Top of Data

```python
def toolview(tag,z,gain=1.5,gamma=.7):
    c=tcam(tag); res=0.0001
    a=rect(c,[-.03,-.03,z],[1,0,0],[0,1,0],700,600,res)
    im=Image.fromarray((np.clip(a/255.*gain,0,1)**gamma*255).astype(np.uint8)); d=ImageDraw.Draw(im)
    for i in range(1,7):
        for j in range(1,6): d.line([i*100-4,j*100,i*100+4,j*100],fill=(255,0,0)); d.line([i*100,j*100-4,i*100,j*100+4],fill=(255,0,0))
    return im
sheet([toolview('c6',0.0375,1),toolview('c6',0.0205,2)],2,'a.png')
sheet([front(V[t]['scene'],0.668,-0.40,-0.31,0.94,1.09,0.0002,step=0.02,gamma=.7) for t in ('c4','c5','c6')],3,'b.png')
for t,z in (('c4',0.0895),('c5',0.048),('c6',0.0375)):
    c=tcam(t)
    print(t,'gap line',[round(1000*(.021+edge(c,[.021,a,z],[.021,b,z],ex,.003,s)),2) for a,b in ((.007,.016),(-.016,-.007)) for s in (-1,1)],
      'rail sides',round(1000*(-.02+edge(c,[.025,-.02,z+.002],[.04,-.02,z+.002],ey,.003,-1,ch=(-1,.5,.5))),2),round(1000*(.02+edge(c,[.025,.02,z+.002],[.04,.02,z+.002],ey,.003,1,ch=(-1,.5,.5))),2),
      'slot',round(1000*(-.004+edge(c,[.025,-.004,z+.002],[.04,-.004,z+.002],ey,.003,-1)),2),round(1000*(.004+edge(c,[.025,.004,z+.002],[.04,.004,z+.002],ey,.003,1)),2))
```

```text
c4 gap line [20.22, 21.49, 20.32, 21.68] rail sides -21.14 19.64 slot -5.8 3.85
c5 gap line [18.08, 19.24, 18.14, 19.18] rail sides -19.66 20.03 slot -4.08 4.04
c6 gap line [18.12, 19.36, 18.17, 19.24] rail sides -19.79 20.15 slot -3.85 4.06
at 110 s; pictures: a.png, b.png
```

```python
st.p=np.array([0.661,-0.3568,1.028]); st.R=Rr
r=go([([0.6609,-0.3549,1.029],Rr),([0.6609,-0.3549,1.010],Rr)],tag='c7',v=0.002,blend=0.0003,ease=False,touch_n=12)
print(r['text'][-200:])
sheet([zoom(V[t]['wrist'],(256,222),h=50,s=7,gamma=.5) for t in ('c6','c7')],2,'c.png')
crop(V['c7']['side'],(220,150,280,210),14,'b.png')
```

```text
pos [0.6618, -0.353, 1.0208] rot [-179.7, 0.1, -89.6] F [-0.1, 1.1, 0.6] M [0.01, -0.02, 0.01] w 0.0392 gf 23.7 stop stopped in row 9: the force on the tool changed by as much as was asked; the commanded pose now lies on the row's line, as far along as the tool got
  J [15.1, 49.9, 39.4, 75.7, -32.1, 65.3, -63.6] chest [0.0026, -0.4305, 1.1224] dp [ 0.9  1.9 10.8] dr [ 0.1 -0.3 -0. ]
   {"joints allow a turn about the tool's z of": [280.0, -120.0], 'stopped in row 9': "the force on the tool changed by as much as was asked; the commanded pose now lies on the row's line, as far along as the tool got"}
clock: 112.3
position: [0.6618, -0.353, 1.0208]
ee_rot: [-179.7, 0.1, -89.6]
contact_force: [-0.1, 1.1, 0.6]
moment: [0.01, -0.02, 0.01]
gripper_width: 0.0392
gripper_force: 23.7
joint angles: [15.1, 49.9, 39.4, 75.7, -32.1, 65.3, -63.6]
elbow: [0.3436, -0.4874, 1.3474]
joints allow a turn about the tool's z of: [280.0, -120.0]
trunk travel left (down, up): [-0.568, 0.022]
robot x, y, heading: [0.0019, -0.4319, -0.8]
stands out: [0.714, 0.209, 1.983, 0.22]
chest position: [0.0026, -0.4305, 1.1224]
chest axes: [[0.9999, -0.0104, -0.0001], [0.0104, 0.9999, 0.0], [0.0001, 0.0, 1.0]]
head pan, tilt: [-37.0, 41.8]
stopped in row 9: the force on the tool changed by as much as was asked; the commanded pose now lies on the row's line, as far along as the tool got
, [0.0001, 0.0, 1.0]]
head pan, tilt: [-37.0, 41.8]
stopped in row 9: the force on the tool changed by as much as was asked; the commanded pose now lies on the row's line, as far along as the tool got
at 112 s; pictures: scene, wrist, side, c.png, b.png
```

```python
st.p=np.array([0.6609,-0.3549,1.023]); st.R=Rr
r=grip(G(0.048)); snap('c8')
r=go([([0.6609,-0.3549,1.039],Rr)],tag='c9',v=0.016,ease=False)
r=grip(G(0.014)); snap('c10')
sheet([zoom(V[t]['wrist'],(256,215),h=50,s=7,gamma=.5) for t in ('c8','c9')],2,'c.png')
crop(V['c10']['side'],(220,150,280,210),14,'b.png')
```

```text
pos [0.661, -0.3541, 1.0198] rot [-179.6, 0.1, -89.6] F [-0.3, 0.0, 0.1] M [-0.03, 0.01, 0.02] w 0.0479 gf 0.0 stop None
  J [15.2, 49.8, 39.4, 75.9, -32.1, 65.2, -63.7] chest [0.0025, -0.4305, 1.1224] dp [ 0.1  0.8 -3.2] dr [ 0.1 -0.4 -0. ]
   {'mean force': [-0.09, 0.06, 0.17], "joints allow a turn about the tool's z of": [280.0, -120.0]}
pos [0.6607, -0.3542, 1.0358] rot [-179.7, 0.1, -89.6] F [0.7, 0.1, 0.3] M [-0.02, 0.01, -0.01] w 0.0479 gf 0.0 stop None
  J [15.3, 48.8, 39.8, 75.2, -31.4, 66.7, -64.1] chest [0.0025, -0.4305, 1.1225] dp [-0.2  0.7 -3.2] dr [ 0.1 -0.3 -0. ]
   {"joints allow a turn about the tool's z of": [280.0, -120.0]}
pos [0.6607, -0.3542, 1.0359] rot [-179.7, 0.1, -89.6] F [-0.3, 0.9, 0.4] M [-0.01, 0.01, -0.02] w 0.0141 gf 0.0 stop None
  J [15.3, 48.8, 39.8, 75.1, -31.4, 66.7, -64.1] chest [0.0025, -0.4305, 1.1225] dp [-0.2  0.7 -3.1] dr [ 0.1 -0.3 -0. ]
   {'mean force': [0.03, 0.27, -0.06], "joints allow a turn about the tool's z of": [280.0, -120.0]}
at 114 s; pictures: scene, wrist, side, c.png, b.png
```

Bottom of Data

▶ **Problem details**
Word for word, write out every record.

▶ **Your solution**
```python
def toolview(tag,z,gain=1.5,gamma=.7):
    c=tcam(tag); res=0.0001
    a=rect(c,[-.03,-.03,z],[1,0,0],[0,1,0],700,600,res)
    im=Image.fromarray((np.clip(a/255.*gain,0,1)**gamma*255).astype(np.uint8)); d=ImageDraw.Draw(im)
    for i in range(1,7):
        for j in range(1,6): d.line([i*100-4,j*100,i*100+4,j*100],fill=(255,0,0)); d.line([i*100,j*100-4,i*100,j*100+4],fill=(255,0,0))
    return im
sheet([toolview('c6',0.0375,1),toolview('c6',0.0205,2)],2,'a.png')
sheet([front(V[t]['scene'],0.668,-0.40,-0.31,0.94,1.09,0.0002,step=0.02,gamma=.7) for t in ('c4','c5','c6')],3,'b.png')
for t,z in (('c4',0.0895),('c5',0.048),('c6',0.0375)):
    c=tcam(t)
    print(t,'gap line',[round(1000*(.021+edge(c,[.021,a,z],[.021,b,z],ex,.003,s)),2) for a,b in ((.007,.016),(-.016,-.007)) for s in (-1,1)],
      'rail sides',round(1000*(-.02+edge(c,[.025,-.02,z+.002],[.04,-.02,z+.002],ey,.003,-1,ch=(-1,.5,.5))),2),round(1000*(.02+edge(c,[.025,.02,z+.002],[.04,.02,z+.002],ey,.003,1,ch=(-1,.5,.5))),2),
      'slot',round(1000*(-.004+edge(c,[.025,-.004,z+.002],[.04,-.004,z+.002],ey,.003,-1)),2),round(1000*(.004+edge(c,[.025,.004,z+.002],[.04,.004,z+.002],ey,.003,1)),2))
```

```text
c4 gap line [20.22, 21.49, 20.32, 21.68] rail sides -21.14 19.64 slot -5.8 3.85
c5 gap line [18.08, 19.24, 18.14, 19.18] rail sides -19.66 20.03 slot -4.08 4.04
c6 gap line [18.12, 19.36, 18.17, 19.24] rail sides -19.79 20.15 slot -3.85 4.06
at 110 s; pictures: a.png, b.png
```

```python
st.p=np.array([0.661,-0.3568,1.028]); st.R=Rr
r=go([([0.6609,-0.3549,1.029],Rr),([0.6609,-0.3549,1.010],Rr)],tag='c7',v=0.002,blend=0.0003,ease=False,touch_n=12)
print(r['text'][-200:])
sheet([zoom(V[t]['wrist'],(256,222),h=50,s=7,gamma=.5) for t in ('c6','c7')],2,'c.png')
crop(V['c7']['side'],(220,150,280,210),14,'b.png')
```

```text
pos [0.6618, -0.353, 1.0208] rot [-179.7, 0.1, -89.6] F [-0.1, 1.1, 0.6] M [0.01, -0.02, 0.01] w 0.0392 gf 23.7 stop stopped in row 9: the force on the tool changed by as much as was asked; the commanded pose now lies on the row's line, as far along as the tool got
  J [15.1, 49.9, 39.4, 75.7, -32.1, 65.3, -63.6] chest [0.0026, -0.4305, 1.1224] dp [ 0.9  1.9 10.8] dr [ 0.1 -0.3 -0. ]
   {"joints allow a turn about the tool's z of": [280.0, -120.0], 'stopped in row 9': "the force on the tool changed by as much as was asked; the commanded pose now lies on the row's line, as far along as the tool got"}
clock: 112.3
position: [0.6618, -0.353, 1.0208]
ee_rot: [-179.7, 0.1, -89.6]
contact_force: [-0.1, 1.1, 0.6]
moment: [0.01, -0.02, 0.01]
gripper_width: 0.0392
gripper_force: 23.7
joint angles: [15.1, 49.9, 39.4, 75.7, -32.1, 65.3, -63.6]
elbow: [0.3436, -0.4874, 1.3474]
joints allow a turn about the tool's z of: [280.0, -120.0]
trunk travel left (down, up): [-0.568, 0.022]
robot x, y, heading: [0.0019, -0.4319, -0.8]
stands out: [0.714, 0.209, 1.983, 0.22]
chest position: [0.0026, -0.4305, 1.1224]
chest axes: [[0.9999, -0.0104, -0.0001], [0.0104, 0.9999, 0.0], [0.0001, 0.0, 1.0]]
head pan, tilt: [-37.0, 41.8]
stopped in row 9: the force on the tool changed by as much as was asked; the commanded pose now lies on the row's line, as far along as the tool got
, [0.0001, 0.0, 1.0]]
head pan, tilt: [-37.0, 41.8]
stopped in row 9: the force on the tool changed by as much as was asked; the commanded pose now lies on the row's line, as far along as the tool got
at 112 s; pictures: scene, wrist, side, c.png, b.png
```

```python
st.p=np.array([0.6609,-0.3549,1.023]); st.R=Rr
r=grip(G(0.048)); snap('c8')
r=go([([0.6609,-0.3549,1.039],Rr)],tag='c9',v=0.016,ease=False)
r=grip(G(0.014)); snap('c10')
sheet([zoom(V[t]['wrist'],(256,215),h=50,s=7,gamma=.5) for t in ('c8','c9')],2,'c.png')
crop(V['c10']['side'],(220,150,280,210),14,'b.png')
```

```text
pos [0.661, -0.3541, 1.0198] rot [-179.6, 0.1, -89.6] F [-0.3, 0.0, 0.1] M [-0.03, 0.01, 0.02] w 0.0479 gf 0.0 stop None
  J [15.2, 49.8, 39.4, 75.9, -32.1, 65.2, -63.7] chest [0.0025, -0.4305, 1.1224] dp [ 0.1  0.8 -3.2] dr [ 0.1 -0.4 -0. ]
   {'mean force': [-0.09, 0.06, 0.17], "joints allow a turn about the tool's z of": [280.0, -120.0]}
pos [0.6607, -0.3542, 1.0358] rot [-179.7, 0.1, -89.6] F [0.7, 0.1, 0.3] M [-0.02, 0.01, -0.01] w 0.0479 gf 0.0 stop None
  J [15.3, 48.8, 39.8, 75.2, -31.4, 66.7, -64.1] chest [0.0025, -0.4305, 1.1225] dp [-0.2  0.7 -3.2] dr [ 0.1 -0.3 -0. ]
   {"joints allow a turn about the tool's z of": [280.0, -120.0]}
pos [0.6607, -0.3542, 1.0359] rot [-179.7, 0.1, -89.6] F [-0.3, 0.9, 0.4] M [-0.01, 0.01, -0.02] w 0.0141 gf 0.0 stop None
  J [15.3, 48.8, 39.8, 75.1, -31.4, 66.7, -64.1] chest [0.0025, -0.4305, 1.1225] dp [-0.2  0.7 -3.1] dr [ 0.1 -0.3 -0. ]
   {'mean force': [0.03, 0.27, -0.06], "joints allow a turn about the tool's z of": [280.0, -120.0]}
at 114 s; pictures: scene, wrist, side, c.png, b.png
```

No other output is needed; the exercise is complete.